Бетти отличалась как раз избытком жизненных сил. Жажда жизни горела в ней ослепительно ярким огнем. Мне, наверно, не забыть, какой я увидел ее впервые на том балу. Она была подобна менаде. Она самозабвенно отдавалась танцу, нельзя было не смеяться, на нее глядя, так явно наслаждалась она и музыкой, и движениями свого молодого тела. Каштановые волосы слегка растрепались от резких движений, а глаза синие-синие, молочно-белая кожа и румянец как лепестки роз. Она была красавица, но в ней не было холодности признанных красавиц. Она поминутно смеялась, а если не смеялась, так улыбалась, и в глазах искрилась радость жизни. Она была точно служанка с молочной фермы богов. В ней чувствовались здоровье и сила простонародья, и, однако, по независимым повадкам, по какой-то благородной прямоте во всем облике угадывалась настоящая леди. Не знаю, как верней передать тогдашнее мое ощущение - что хоть держалась она просто, безыскусственно, однако не забывала о своем положении в обществе. Мне казалось, если понадобится, она обретет все свое достоинство и станет поистине величественна. Она была мила со всеми и каждым, вероятно, потому, что, не очень об этом задумываясь, втайне полагала - все вокруг ничтожны. Мне стало понятно, отчего ее обожают фабричные девчонки в Ист-Энде и отчего сотням тысяч людей, которые видели ее только на фотографиях, она кажется задушевной подружкой. Меня ей представили, и несколько минут она со мной поговорила.

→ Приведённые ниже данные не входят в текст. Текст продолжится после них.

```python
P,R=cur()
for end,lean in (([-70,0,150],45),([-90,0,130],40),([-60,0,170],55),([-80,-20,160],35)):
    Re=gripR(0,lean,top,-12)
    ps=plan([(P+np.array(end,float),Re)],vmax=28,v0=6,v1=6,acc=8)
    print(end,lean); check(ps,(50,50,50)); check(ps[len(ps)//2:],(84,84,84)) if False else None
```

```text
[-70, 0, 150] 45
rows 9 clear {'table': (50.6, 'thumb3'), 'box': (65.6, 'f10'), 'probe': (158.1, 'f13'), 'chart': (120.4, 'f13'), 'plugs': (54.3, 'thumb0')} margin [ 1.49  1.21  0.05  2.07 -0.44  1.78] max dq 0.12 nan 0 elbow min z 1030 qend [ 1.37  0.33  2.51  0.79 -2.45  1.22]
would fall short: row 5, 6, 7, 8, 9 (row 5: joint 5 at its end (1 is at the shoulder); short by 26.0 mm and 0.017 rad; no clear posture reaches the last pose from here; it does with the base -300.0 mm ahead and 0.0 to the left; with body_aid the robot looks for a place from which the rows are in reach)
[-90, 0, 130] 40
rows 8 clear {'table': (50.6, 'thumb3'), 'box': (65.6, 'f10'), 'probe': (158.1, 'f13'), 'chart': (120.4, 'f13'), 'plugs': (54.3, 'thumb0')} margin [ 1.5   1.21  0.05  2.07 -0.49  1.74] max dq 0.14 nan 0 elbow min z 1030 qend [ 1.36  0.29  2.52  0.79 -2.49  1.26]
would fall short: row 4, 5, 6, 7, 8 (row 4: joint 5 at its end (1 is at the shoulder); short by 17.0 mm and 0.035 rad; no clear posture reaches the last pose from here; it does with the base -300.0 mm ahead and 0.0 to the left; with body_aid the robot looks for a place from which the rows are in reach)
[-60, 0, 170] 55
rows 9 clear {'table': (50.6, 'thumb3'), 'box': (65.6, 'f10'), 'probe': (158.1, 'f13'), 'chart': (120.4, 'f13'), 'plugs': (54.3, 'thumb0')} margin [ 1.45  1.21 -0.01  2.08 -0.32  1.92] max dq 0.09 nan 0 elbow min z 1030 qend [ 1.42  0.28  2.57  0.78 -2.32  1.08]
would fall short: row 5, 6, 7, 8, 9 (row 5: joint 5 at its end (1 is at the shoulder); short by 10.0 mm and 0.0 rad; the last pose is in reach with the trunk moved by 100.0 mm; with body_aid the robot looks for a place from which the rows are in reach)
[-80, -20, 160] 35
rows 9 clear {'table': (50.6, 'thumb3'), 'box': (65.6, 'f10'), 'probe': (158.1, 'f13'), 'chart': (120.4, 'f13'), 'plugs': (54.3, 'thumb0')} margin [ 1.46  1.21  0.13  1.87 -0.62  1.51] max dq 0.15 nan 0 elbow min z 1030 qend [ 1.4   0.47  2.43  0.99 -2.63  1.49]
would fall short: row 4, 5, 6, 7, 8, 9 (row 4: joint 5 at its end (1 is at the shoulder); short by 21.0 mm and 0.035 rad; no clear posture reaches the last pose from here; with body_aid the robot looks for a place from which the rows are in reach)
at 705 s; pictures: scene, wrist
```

Необыкновенно лестно было, что она слушает с живейшим интересом; понимаешь, что едва ли она так уж рада с тобой познакомиться, как это кажется, и не так уж ее восхищает каждое твое слово, и все же это покоряло. Она обладала даром с легкостью преодолевать неловкость первого знакомства, не пройдет пяти минут, а уже кажется, будто знаешь ее всю жизнь. Кто-то перехватил ее у меня и увлек в танце, и она отдалась в руки партнера с тем же радостным нетерпением, какое выразилось на ее лице, когда она села рядом и заговорила со мной. Две недели спустя мы встретились в гостях, и я с удивлением убедился, что она в точности помнит, о чем мы говорили в те десять минут среди шума и танцев. Она обладала всеми достоинствами светской молодой женщины.
Я рассказал об этом случае Кэразерсу.
- Она очень неглупа, - заметил он. - Мало кто знает, какая она умница. Она писала очень хорошие стихи. Она всегда весела, всегда беззаботна, ни с кем ничуть не считается, вот люди и думают, будто у нее ветер в голове. Ничего подобного. Она умна как бес. Трудно понять, откуда у нее взялось на это время, но она очень много читала. Едва ли кто-нибудь знает ее с этой стороны так, как знаю я. По воскресеньям мы с нею часто гуляли за городом, а в Лондоне ездили в Ричмонд-парк и там тоже гуляли и разговаривали. Она любила цветы, и траву, и деревья. Интересовалась всем на свете. Очень много знала и очень здраво рассуждала. Говорить могла о чем угодно. Иногда среди дня мы гуляли, а потом встречались в ночном клубе, ей довольно было выпить бокал-другой шампанского, и она уже в ударе, она душа общества, вокруг нее кипит веселье, а я поневоле думаю, как же все изумились бы, если бы знали, какие серьезные разговоры мы с ней вели несколькими часами раньше. Поразительный контраст. Как будто в ней жили две совсем разные женщины.